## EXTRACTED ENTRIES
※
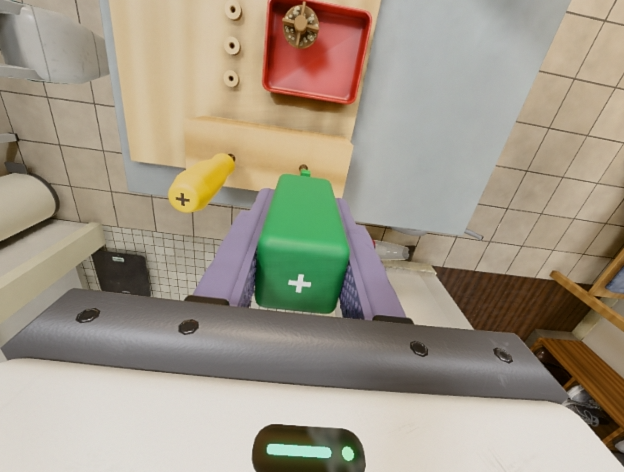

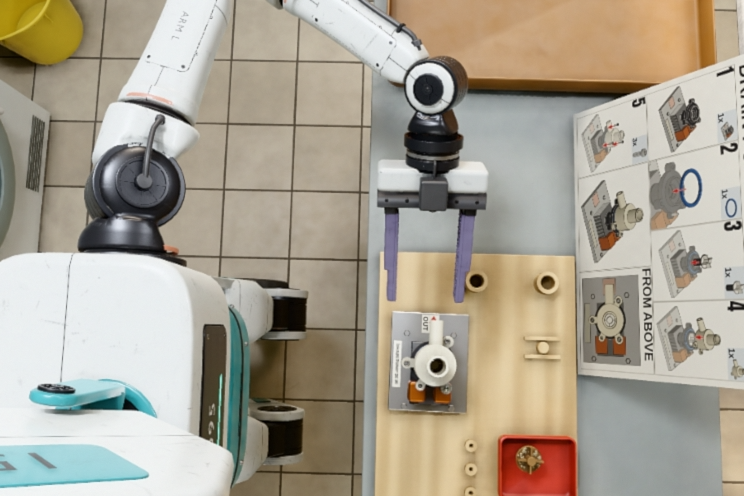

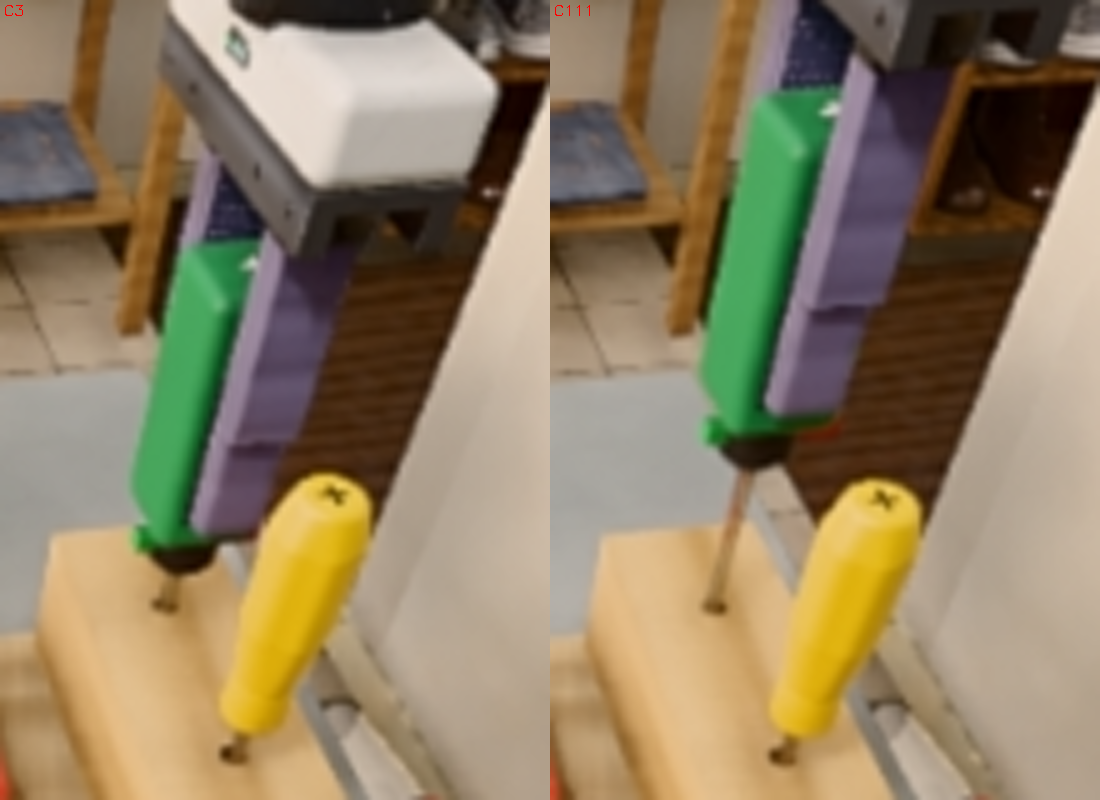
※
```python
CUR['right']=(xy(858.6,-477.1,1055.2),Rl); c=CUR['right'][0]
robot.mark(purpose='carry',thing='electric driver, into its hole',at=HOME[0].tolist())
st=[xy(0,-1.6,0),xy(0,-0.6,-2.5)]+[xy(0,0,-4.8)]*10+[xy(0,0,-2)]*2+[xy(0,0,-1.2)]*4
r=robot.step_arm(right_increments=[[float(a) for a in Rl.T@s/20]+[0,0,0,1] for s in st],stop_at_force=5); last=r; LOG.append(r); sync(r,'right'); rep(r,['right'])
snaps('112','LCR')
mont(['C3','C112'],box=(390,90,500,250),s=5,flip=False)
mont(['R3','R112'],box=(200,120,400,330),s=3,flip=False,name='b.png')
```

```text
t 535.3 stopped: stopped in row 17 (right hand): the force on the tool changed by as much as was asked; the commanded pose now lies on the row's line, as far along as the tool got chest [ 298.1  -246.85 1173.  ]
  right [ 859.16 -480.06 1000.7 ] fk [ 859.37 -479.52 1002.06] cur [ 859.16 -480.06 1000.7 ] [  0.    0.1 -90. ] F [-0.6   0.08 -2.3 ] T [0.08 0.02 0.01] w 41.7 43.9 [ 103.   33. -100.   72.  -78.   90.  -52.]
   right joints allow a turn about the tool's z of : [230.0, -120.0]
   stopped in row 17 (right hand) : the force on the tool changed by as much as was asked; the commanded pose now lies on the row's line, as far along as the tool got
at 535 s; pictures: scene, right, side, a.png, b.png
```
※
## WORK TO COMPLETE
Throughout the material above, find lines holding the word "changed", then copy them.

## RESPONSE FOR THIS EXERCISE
t 535.3 stopped: stopped in row 17 (right hand): the force on the tool changed by as much as was asked; the commanded pose now lies on the row's line, as far along as the tool got chest [ 298.1  -246.85 1173.  ]
   stopped in row 17 (right hand) : the force on the tool changed by as much as was asked; the commanded pose now lies on the row's line, as far along as the tool got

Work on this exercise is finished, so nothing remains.